- The film
- Directed by: Georges Méliès
- Release date: 1897;
- Running time: 45 seconds
- Country: France
- Language: Silent film

= The Haunted Castle (1897 French film) =

Le Château hanté, released in the United States as The Devil's Castle and in Britain as The Haunted Castle, is an 1897 French silent trick film directed by Georges Méliès. It is a remake of a previous film by Méliès, The House of the Devil (Le Manoir du diable, 1896). The 1896 original, which was released in the United States as The Haunted Castle and in Britain as The Devil's Castle, is sometimes confused for the 1897 version. It was the first movie remake.
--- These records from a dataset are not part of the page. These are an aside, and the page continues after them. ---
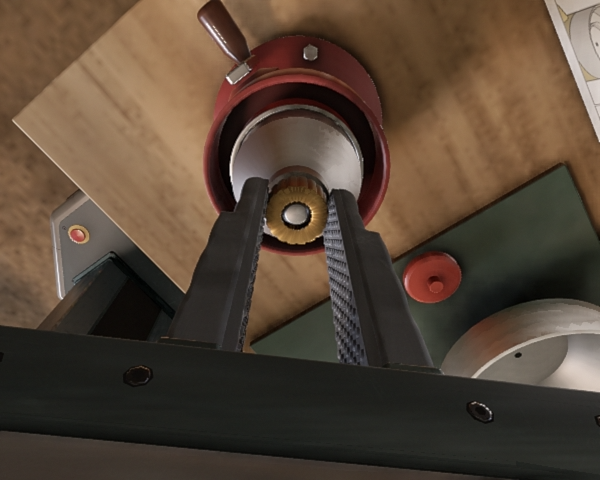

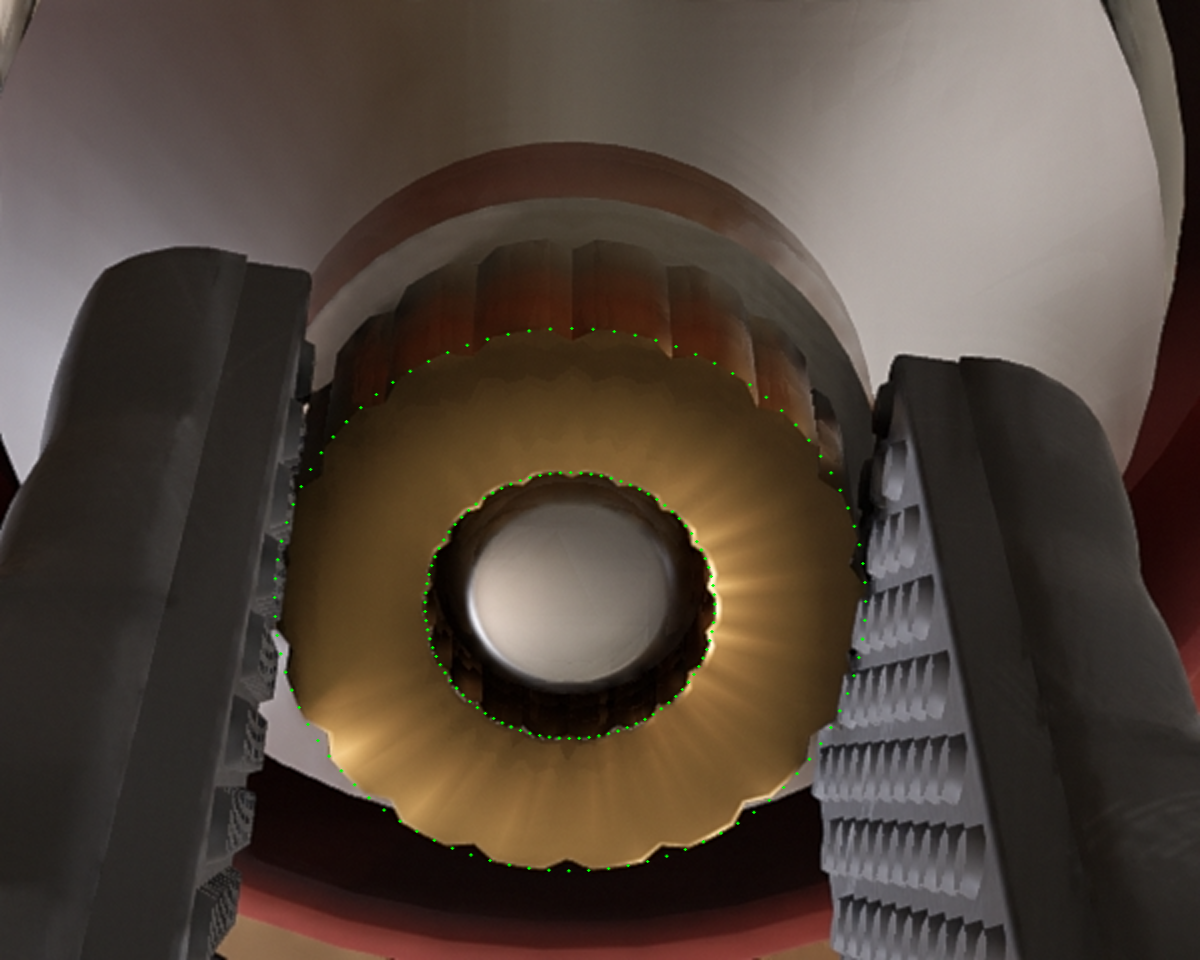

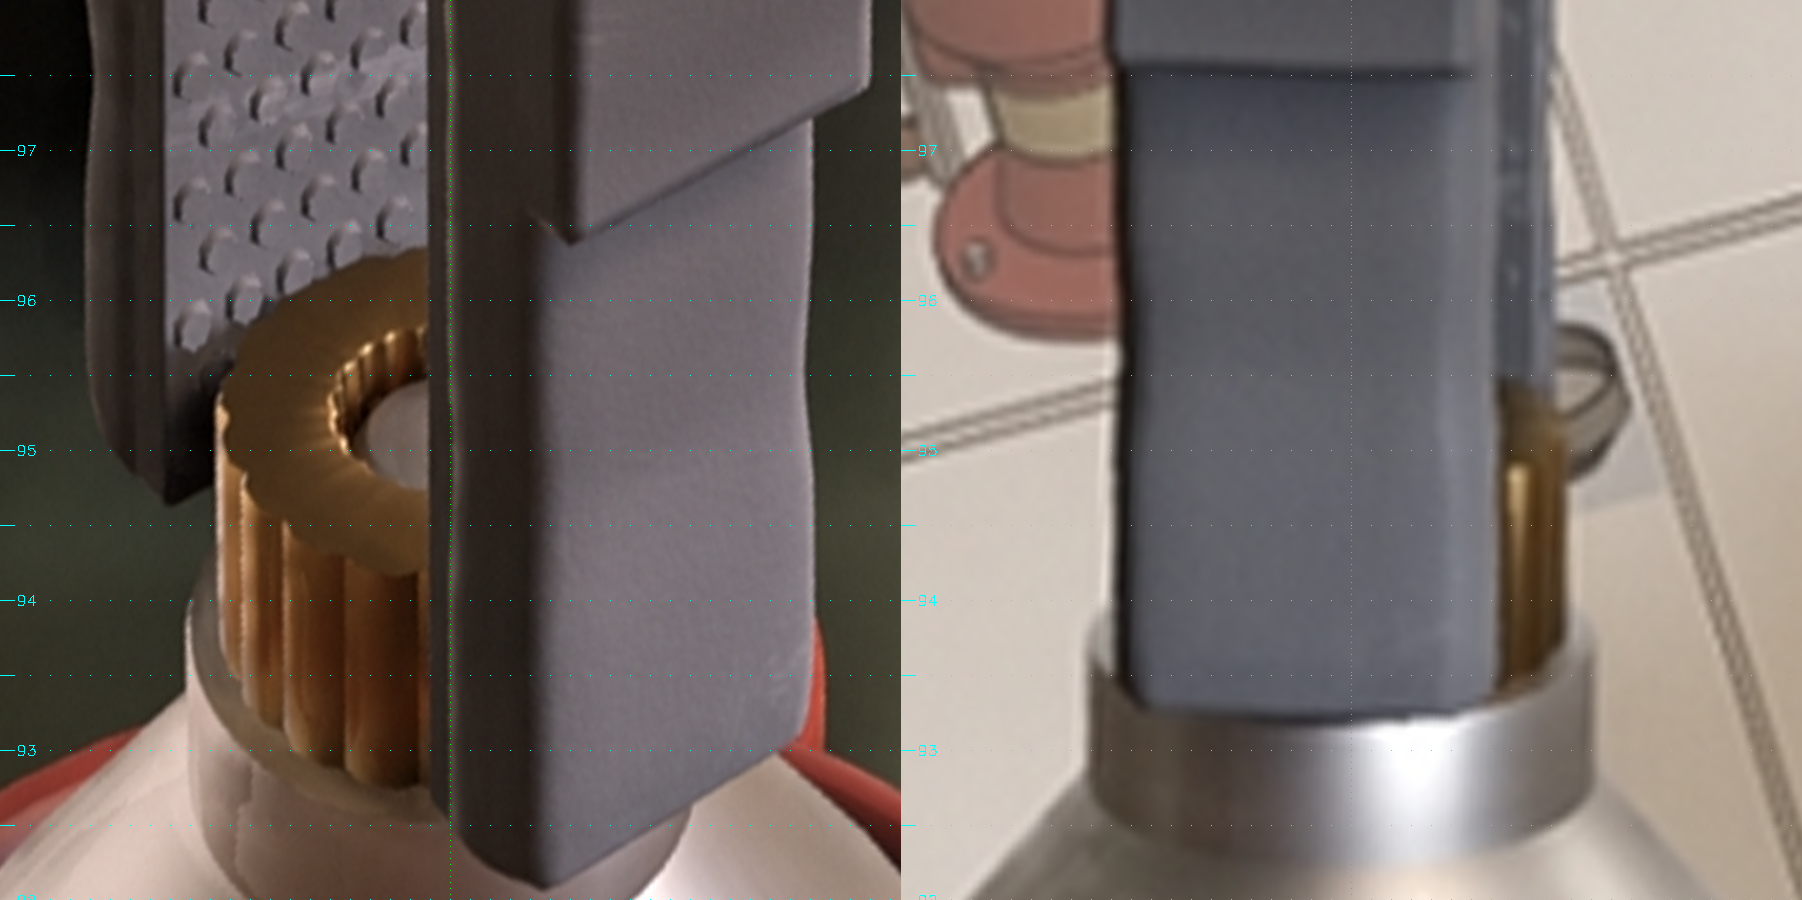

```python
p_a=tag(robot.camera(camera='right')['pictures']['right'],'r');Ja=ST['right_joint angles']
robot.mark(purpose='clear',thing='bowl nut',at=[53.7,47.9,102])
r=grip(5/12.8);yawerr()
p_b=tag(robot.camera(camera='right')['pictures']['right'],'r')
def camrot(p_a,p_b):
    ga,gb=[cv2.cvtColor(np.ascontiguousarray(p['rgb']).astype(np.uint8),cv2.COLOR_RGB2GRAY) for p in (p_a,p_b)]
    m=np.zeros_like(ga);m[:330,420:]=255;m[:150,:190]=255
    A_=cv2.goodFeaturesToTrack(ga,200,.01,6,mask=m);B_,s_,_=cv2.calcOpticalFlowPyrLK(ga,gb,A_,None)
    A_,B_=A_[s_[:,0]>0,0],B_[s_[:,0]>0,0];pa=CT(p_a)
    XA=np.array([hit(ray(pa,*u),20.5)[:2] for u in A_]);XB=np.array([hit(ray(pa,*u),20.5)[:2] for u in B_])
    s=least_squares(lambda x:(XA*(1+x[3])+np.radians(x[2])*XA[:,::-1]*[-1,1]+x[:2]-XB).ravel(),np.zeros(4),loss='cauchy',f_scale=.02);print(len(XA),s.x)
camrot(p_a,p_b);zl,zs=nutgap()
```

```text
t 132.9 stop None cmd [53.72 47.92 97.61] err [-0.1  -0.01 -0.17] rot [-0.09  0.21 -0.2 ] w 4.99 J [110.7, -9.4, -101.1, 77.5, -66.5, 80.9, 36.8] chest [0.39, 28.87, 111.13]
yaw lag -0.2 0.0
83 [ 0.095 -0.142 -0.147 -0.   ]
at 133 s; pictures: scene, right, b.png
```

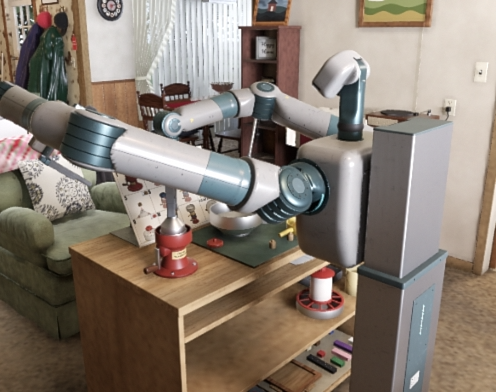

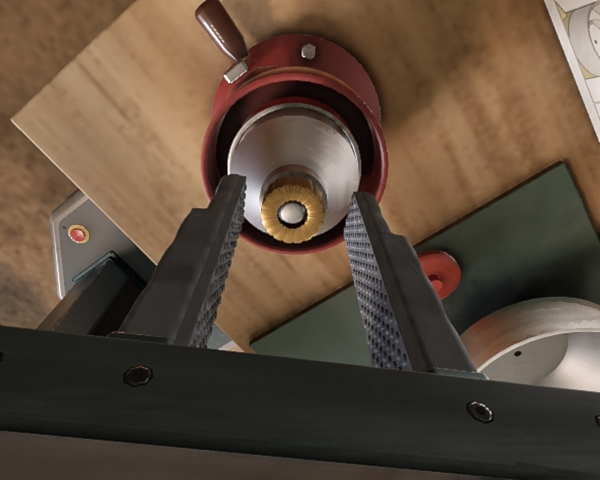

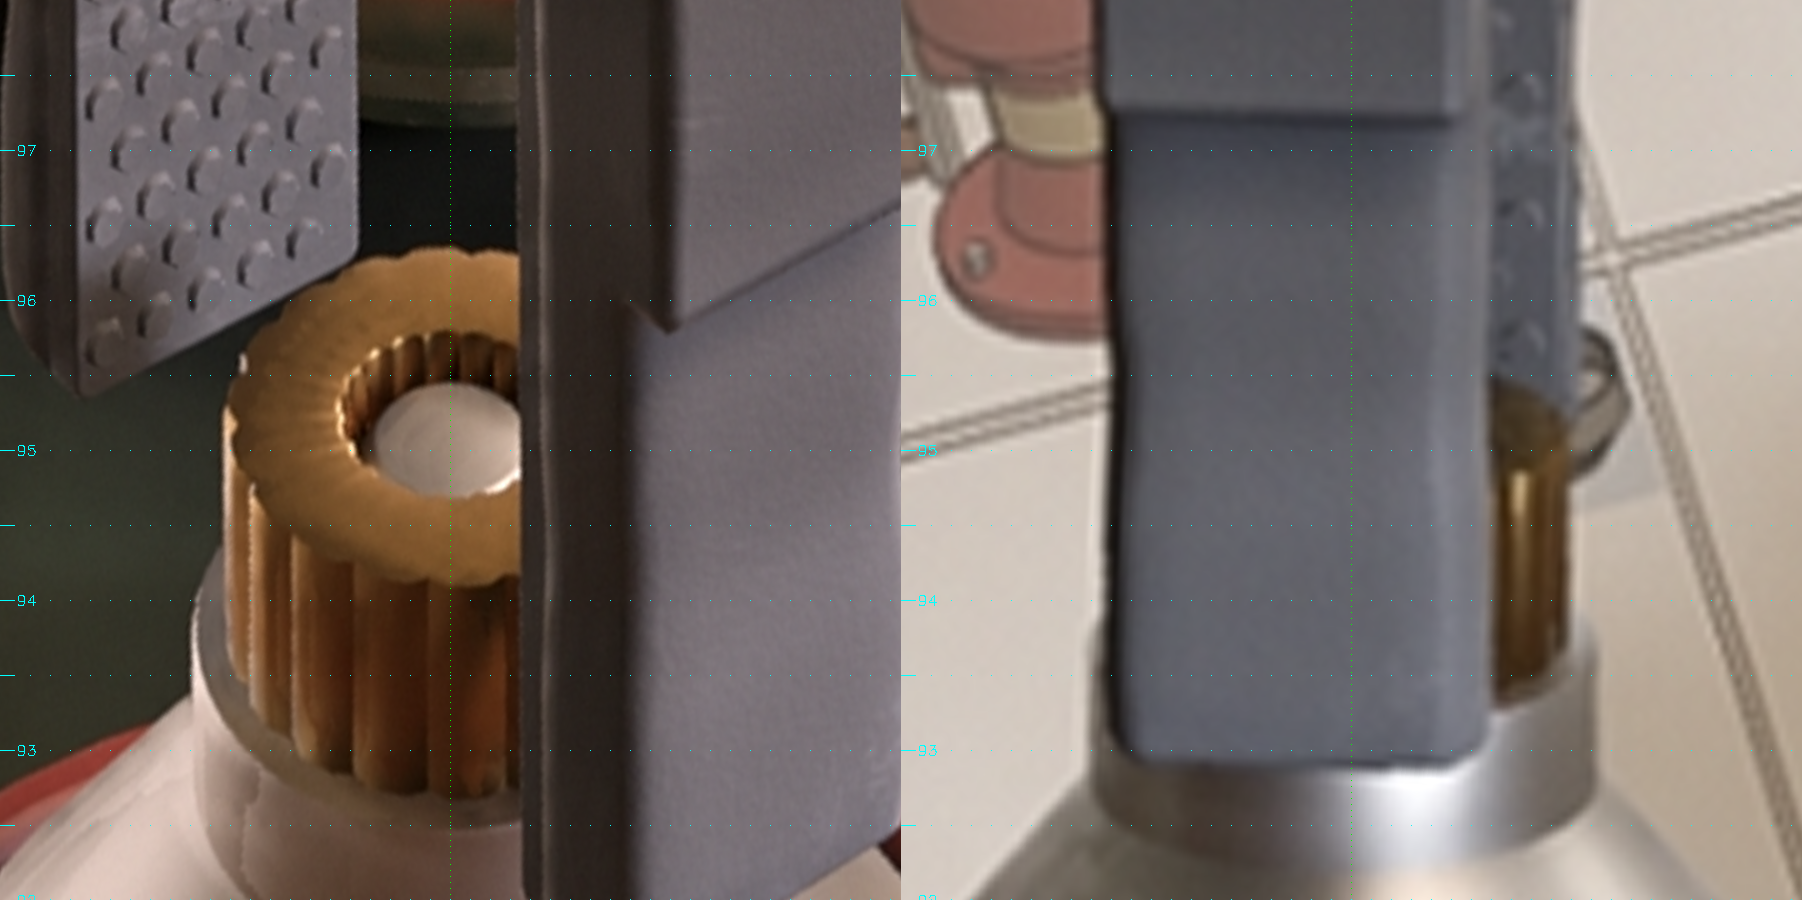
The 45-second Le Château hanté is about a man who enters a haunted castle and is constantly taunted by spirits within.

==Plot==
Two men enter a room in a castle; one offers a chair to the other and then exits. The remaining man attempts to sit down, but the chair moves away from him, and he falls to the ground. When the man approaches the chair, it turns into a ghost, then a skeleton, and then an armored knight, before disappearing completely. Turning, the man finds himself confronted by Satan. He attempts to escape, but a ghost blocks his way.

==Production and release==
The film marks the second appearance of Satan as a character in a Méliès film (the first was Le Manoir du diable the previous year). The special effects in the film were created using the editing technique known as the substitution splice. One moment in the film, the transformation of the ghostly figure into a knight in armor, prefigures numerous sight gags involving armor that became popular during the silent era in comedy films.

Le Château hanté was released by Méliès's Star Film Company and is numbered 96 in its catalogues. The English film pioneer George Albert Smith, a corresponding friend and colleague of Méliès, was among the buyers of the film; Smith himself experimented extensively with similar ghostly topics in his own films made around the same time. Smith is sometimes credited with a lost 1897 film of his own on the same subject, also called The Haunted Castle, but this title may simply be the Méliès film, mistakenly attributed to Smith by later film scholars.

The film was the first Méliès work to be hand-colored at the coloring lab run by Elisabeth Thuillier. A hand-colored print of Le Château hanté survives; its straightforward color scheme uses a red tone to help the characters stand out from the painted backdrop (although the tones also help distract the eye from the editing tricks used). Méliès went on to have Thuillier and her lab workers hand-color many of his films; later collaborations between Méliès and Thuillier were much more elaborate in their use of color.